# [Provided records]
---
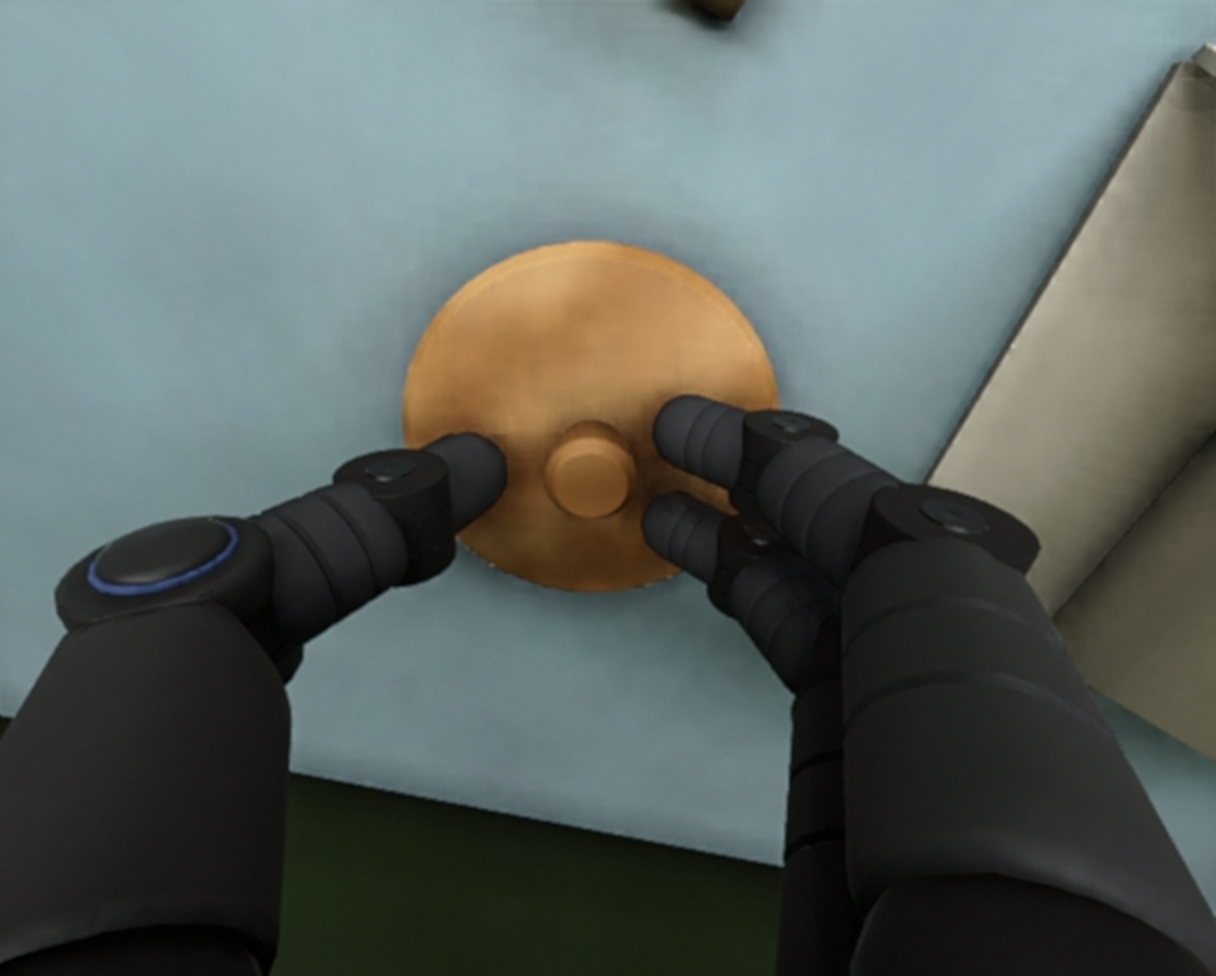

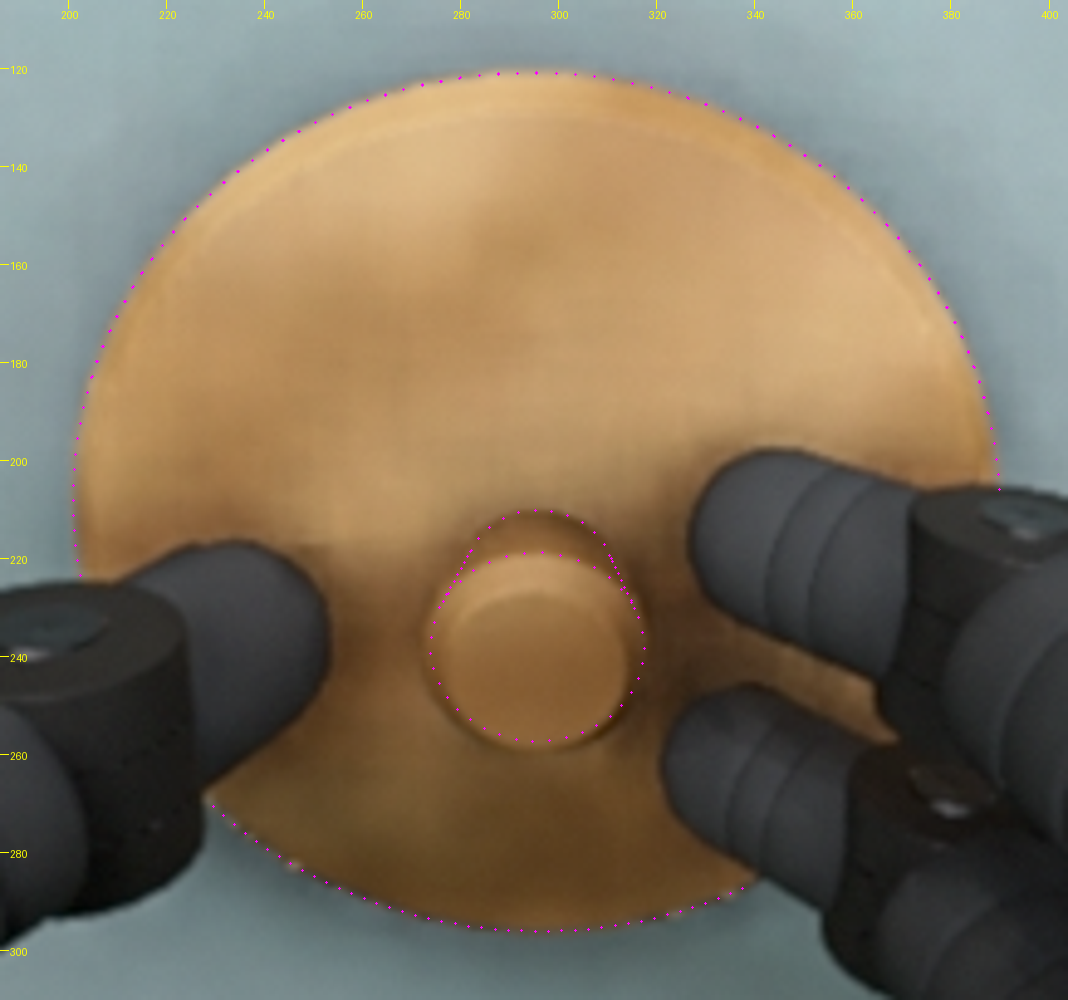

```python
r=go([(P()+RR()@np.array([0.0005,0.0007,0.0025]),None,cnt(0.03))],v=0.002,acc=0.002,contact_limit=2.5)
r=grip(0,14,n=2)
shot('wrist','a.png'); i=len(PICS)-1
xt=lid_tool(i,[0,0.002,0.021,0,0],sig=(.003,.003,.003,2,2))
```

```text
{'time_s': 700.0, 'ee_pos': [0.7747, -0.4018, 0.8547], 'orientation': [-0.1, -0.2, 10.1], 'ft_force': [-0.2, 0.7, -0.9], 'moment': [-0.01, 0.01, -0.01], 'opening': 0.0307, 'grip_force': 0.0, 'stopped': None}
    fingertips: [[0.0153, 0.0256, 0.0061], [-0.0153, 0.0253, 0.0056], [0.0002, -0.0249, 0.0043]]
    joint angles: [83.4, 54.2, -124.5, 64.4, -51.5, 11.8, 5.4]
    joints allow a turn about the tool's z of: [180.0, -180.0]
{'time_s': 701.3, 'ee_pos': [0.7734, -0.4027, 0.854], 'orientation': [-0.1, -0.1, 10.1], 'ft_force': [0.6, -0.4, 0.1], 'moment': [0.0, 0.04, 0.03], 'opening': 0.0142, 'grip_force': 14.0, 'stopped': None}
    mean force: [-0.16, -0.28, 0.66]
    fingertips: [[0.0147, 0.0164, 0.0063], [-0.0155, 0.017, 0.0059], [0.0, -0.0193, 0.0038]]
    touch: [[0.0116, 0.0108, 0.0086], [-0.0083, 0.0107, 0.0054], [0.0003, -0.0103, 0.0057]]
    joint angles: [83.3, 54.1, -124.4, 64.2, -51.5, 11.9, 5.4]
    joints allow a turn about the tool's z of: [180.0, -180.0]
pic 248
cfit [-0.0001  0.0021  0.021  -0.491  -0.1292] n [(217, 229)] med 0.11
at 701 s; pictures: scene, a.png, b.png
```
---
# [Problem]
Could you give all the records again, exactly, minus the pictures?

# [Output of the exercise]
```python
r=go([(P()+RR()@np.array([0.0005,0.0007,0.0025]),None,cnt(0.03))],v=0.002,acc=0.002,contact_limit=2.5)
r=grip(0,14,n=2)
shot('wrist','a.png'); i=len(PICS)-1
xt=lid_tool(i,[0,0.002,0.021,0,0],sig=(.003,.003,.003,2,2))
```

```text
{'time_s': 700.0, 'ee_pos': [0.7747, -0.4018, 0.8547], 'orientation': [-0.1, -0.2, 10.1], 'ft_force': [-0.2, 0.7, -0.9], 'moment': [-0.01, 0.01, -0.01], 'opening': 0.0307, 'grip_force': 0.0, 'stopped': None}
    fingertips: [[0.0153, 0.0256, 0.0061], [-0.0153, 0.0253, 0.0056], [0.0002, -0.0249, 0.0043]]
    joint angles: [83.4, 54.2, -124.5, 64.4, -51.5, 11.8, 5.4]
    joints allow a turn about the tool's z of: [180.0, -180.0]
{'time_s': 701.3, 'ee_pos': [0.7734, -0.4027, 0.854], 'orientation': [-0.1, -0.1, 10.1], 'ft_force': [0.6, -0.4, 0.1], 'moment': [0.0, 0.04, 0.03], 'opening': 0.0142, 'grip_force': 14.0, 'stopped': None}
    mean force: [-0.16, -0.28, 0.66]
    fingertips: [[0.0147, 0.0164, 0.0063], [-0.0155, 0.017, 0.0059], [0.0, -0.0193, 0.0038]]
    touch: [[0.0116, 0.0108, 0.0086], [-0.0083, 0.0107, 0.0054], [0.0003, -0.0103, 0.0057]]
    joint angles: [83.3, 54.1, -124.4, 64.2, -51.5, 11.9, 5.4]
    joints allow a turn about the tool's z of: [180.0, -180.0]
pic 248
cfit [-0.0001  0.0021  0.021  -0.491  -0.1292] n [(217, 229)] med 0.11
at 701 s; pictures: scene, a.png, b.png
```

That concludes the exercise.